Многоугольные или (под Гарольда Ллойда) круглые очки — в эти годы признак не только кинодеятеля, но и вообще мобильного, нацеленного на успех и шик молодого человека. В романе В. Каверина "Скандалист" (1928) начинающий карьерист от книгоиздательства Кекчеев имеет лицо "расплывчатое, но выразительное, затушеванное очками — тяжелыми, шестигранными, роговыми" [1.4].
13//20
Вы, Ипполит Матвеевич, не думайте ничего такого... Вы, Ипполит Матвеевич, ни о чем не волнуйтесь! Все будет совершенно тайно. — Поведение Полесова здесь и далее [ДС 19; ДС 27] в чем-то напоминает фанатическую преданность делу и манеру говорить конспиративными полунамеками, свойственные юному поручику Эркелю из "Бесов" Достоевского. Ср.: "Я пойму, Петр Степанович, я все пойму... Разве я не понимаю, что вы делаете только необходимое для общего дела..." [III.7.3]. Полесов ведет себя также отчасти в духе Чипулина из рассказа А. Аверченко "Дьявольские козни" — сверхуслужливого юноши, навязывающего знакомым щекотливые услуги вместе с заверениями в конфиденциальности ("Не беспокойтесь!
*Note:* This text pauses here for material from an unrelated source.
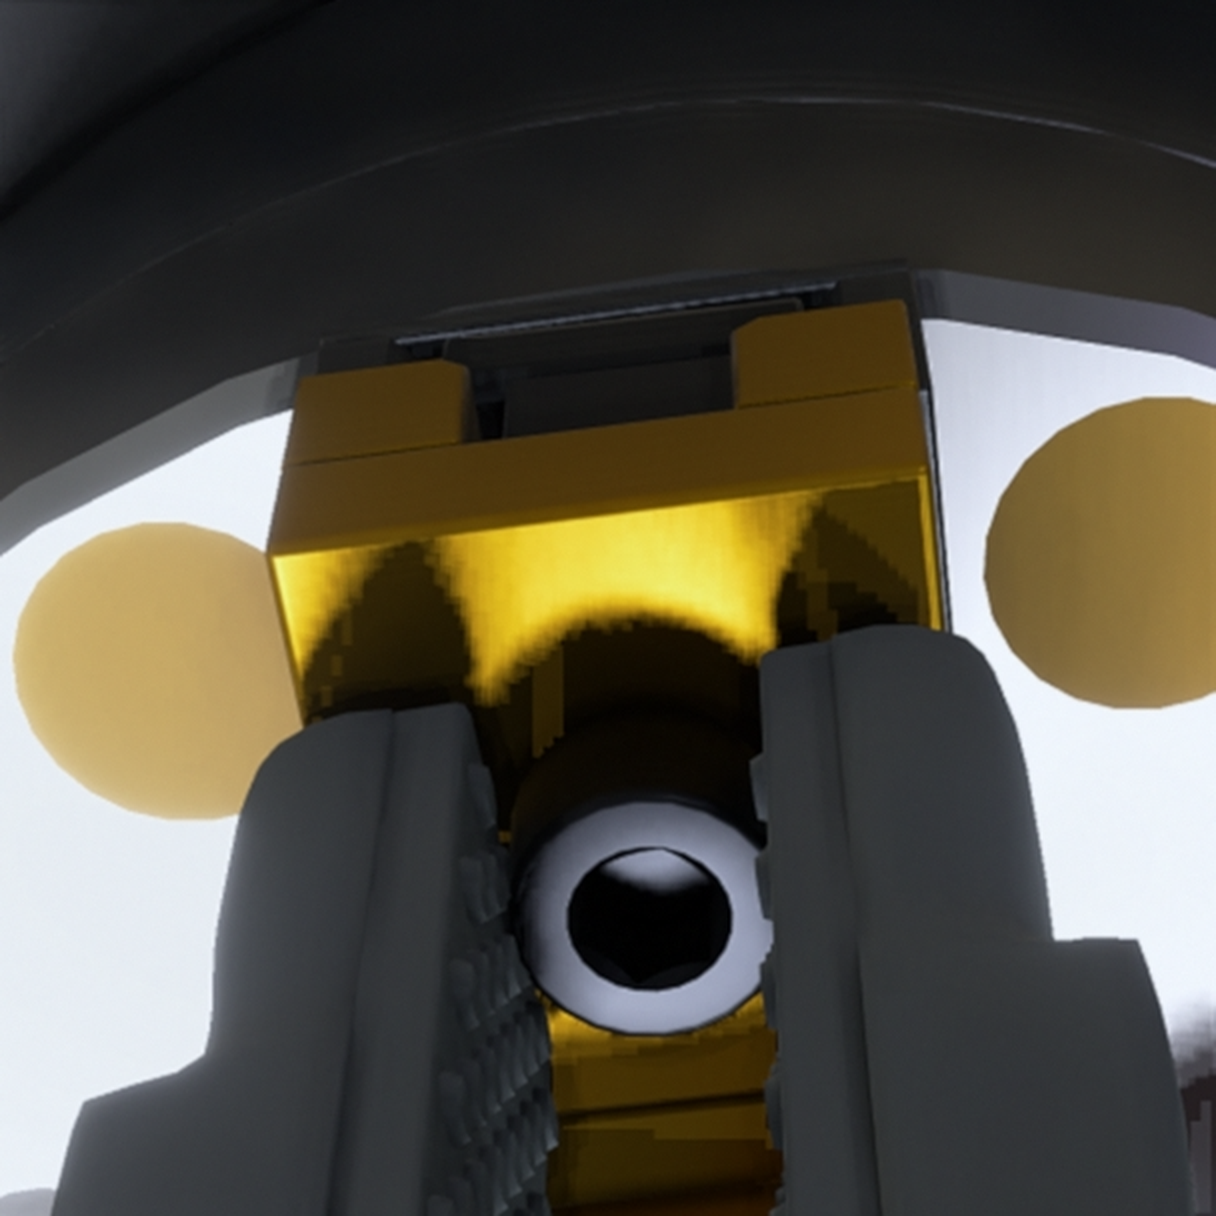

Чипулины не говорят" и т. п.).
Примечания к комментариям
1 [к 13//2]. Неясно, почему Л. Успенский пишет: "„Качать" тогда [в 1910] не было принято, а то бы плохо ему [авиатору Латаму] пришлось; но вот „нести на руках" — это полагалось" [Записки старого петербуржца, 144].
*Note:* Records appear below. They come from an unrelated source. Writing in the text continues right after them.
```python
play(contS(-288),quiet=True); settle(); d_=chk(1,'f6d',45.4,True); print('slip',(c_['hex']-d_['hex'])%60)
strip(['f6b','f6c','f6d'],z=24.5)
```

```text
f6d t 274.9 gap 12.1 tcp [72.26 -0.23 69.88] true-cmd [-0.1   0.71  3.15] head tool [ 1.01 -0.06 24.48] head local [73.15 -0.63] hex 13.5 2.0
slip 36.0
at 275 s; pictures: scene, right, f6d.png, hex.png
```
2 [к 13//15]. Внедрение политических кличек и ярлыков в быт, клеймение ими по самым тривиальным поводам кажется специфически советским явлением. Однако сатирики отметили его уже в античности — например, в "Осах" Аристофана [488-502, пер. Н. Корнилова под ред. В. Ярхо]:
Вам мерещатся тираны, заговорщики во всем,
Обсуждаете ль вы дело важное или пустяк...
На базаре даже стали о тиранах все кричать.
Ты себе торгуешь карпа, не салакушку, — сейчас
Продавец дешевой рыбы тут же рядом заворчит:
"Этот, кажется, припасы выбирает, как тиран".
Ты приценишься к порею, чтоб приправить им сардель, —
На тебя взглянувши косо, зеленщица говорит:
"Ишь, порею захотелось! Иль тираном хочешь быть?..
В полдень к девке непотребной я зашел вчерашний день,
Оседлать ее собрался, а она озлилась вдруг
И вскричала: "Как! Ты хочешь Гиппием-тираном быть?"